Este sábado se celebrará en la basílica de San Pedro el funeral por el cardenal George Pell, fallecido en la tarde del martes a consecuencia de una complicación tras ser operado de cadera.

El purpurado australiano, antiguo arzobispo de Melbourne y de Sidney y ex prefecto de Economía de la Santa Sede, fue condenado el 13 de marzo de 2019 a seis años de prisión por abusos. Unos abusos que, con una mera reconstrucción in situ en el lugar de los hechos como la que hizo el periodista Andrew Bolt (quien se confiesa "no cristiano") para Sky News Australia, simplemente no pudieron suceder.

Así acabo entendiéndolo el Tribunal Supremo australiano, que absolvió a Pell por unanimidad de sus siete jueces el 7 de abril de 2020, tras más de un año de cárcel padecido ya por el cardenal.

El Centro de Estudios Rosario Livatino, que lleva el nombre del juez siciliano asesinado por la mafia en 1990 y proclamado beato por Francisco en 2021, ha reproducido un artículo escrito por su presidente, Mauro Ronco, profesor emérito de Derecho Penal de la Universidad de Padua. En él da cuenta de las tropelías jurídicas cometidas para condenar a un inocente solo por ser quien era.

Una meditación sobre la experiencia judicial del cardenal George Pell

1. La noticia de que el Tribunal Superior de Australia había absuelto al cardenal George Pell de todos los cargos, ordenando su puesta en libertad tras 400 días de detención en una prisión de alta seguridad, llenó mi corazón de alegría.

Alguien dijo tras la sentencia: "Entonces, ¡es inocente!". En cuanto a la relación causal automática entre condena e inocencia, no estoy de acuerdo.

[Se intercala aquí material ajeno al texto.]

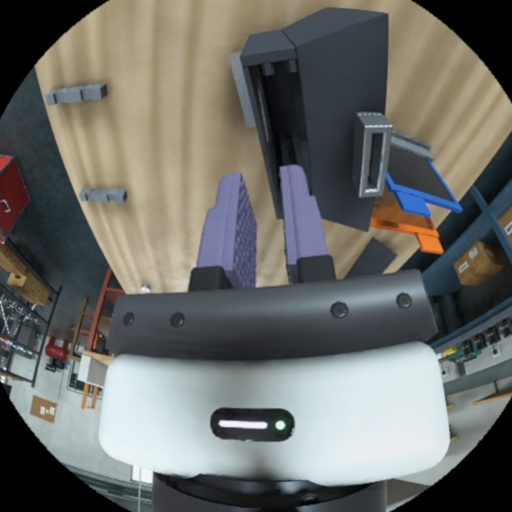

No es que el cardenal Pell sea inocente porque el Tribunal Superior le haya absuelto; es inocente porque nunca cometió los abusos que se le imputaban injustamente y porque no se habían reunido contra él pruebas lógicamente válidas.

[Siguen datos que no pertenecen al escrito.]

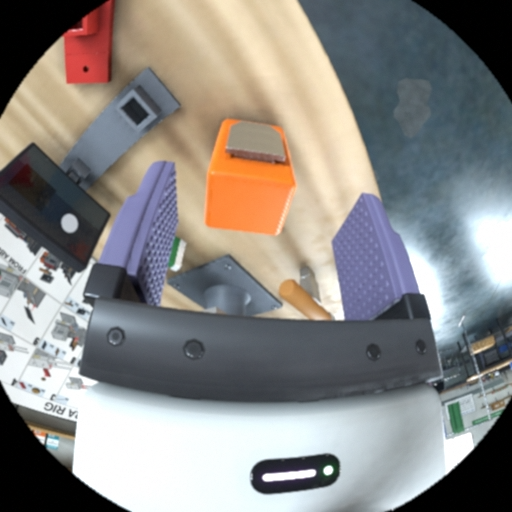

Debemos librarnos del velo de hipocresía que a menudo envuelve la vida jurídica y social. El enunciado de una sentencia firme "pro veritate habetur [se tiene por la verdad]". Pero no contiene necesariamente la verdad. Por supuesto, las sentencias deben respetarse, al igual que las leyes. Sin embargo, la ley humana contraria a la ley natural no es verdadera ley, "sed legis corruptio [corrupción de la ley]" (Santo TomásSuma Teológica, I-II, q. 95, a.2). Por tanto, no obliga al ciudadano en conciencia. La sentencia puede ser injusta por dolo o culpa del juez o de otras partes implicadas en la acusación, o por una serie de contingencias fortuitas que han distorsionado la averiguación de la verdad. El condenado se somete a la sentencia injusta como a una violencia superior a la que no puede ofrecer resistencia.

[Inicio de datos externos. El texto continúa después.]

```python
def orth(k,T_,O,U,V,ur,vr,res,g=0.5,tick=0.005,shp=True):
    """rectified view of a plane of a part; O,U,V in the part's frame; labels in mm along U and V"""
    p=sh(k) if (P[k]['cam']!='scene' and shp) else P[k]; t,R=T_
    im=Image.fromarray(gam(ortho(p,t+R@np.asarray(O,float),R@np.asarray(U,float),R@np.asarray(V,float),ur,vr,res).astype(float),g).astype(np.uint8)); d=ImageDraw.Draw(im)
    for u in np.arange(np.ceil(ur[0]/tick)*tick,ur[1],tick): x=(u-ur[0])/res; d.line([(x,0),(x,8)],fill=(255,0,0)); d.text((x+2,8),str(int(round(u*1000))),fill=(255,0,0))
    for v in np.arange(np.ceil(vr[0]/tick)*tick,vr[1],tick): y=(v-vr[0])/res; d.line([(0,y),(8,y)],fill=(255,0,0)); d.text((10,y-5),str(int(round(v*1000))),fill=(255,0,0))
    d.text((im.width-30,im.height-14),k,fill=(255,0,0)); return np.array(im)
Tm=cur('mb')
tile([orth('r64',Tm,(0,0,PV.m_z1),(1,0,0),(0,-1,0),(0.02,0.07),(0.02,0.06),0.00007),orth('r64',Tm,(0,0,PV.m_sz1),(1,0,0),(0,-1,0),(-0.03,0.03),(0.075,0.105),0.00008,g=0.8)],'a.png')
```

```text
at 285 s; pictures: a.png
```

La ejecución de una pena provocada por una sentencia injusta convierte al condenado en testigo oculto de la verdad. El cardenal Pell, que sufrió un encarcelamiento injusto durante 13 meses, llevó en sí mismo el sufrimiento de la condena como testigo de la verdad.

2. Como hemos dicho precedentemente, la injusticia de la sentencia puede resultar de la malicia o culpabilidad del juez, del investigador o del acusador, o del cúmulo de circunstancias desafortunadas que han desviado la averiguación de la verdad sin culpa de nadie.

Para que los errores judiciales se eviten en la medida de lo posible, la sabiduría jurídica de todos los tiempos, incluso la más severa e inexorable con el delito, ha predicado el máximo rigor en la valoración de las pruebas.

Giacomo Menochio, un gran jurista italiano de la segunda mitad del siglo XVI -una época que ciertamente no era blanda a la hora de castigar a los culpables- escribió: "Probationes dubiae admittuntur in criminalibus ad probandi accusati defensionem, nec non testes de sola credulitate deponentes [La prueba dudosa puede admitirse en las causas penales para probar la defensa del acusado, y también para descartar testigos por mera credulidad]" (De Praesumptionibus, conjecturis, signis et indiciis, Commentaria, Liber V, Praesumptio III, 50, 651) y concluyó: "Accusatoris probatio debet luce meridiana esse clarior et redditur dubia ex qualicumque accusati probatione [La prueba del acusador debe ser más clara que la luz del día, y cualquier prueba del acusado suscita dudas.]" (Ibidem, 52).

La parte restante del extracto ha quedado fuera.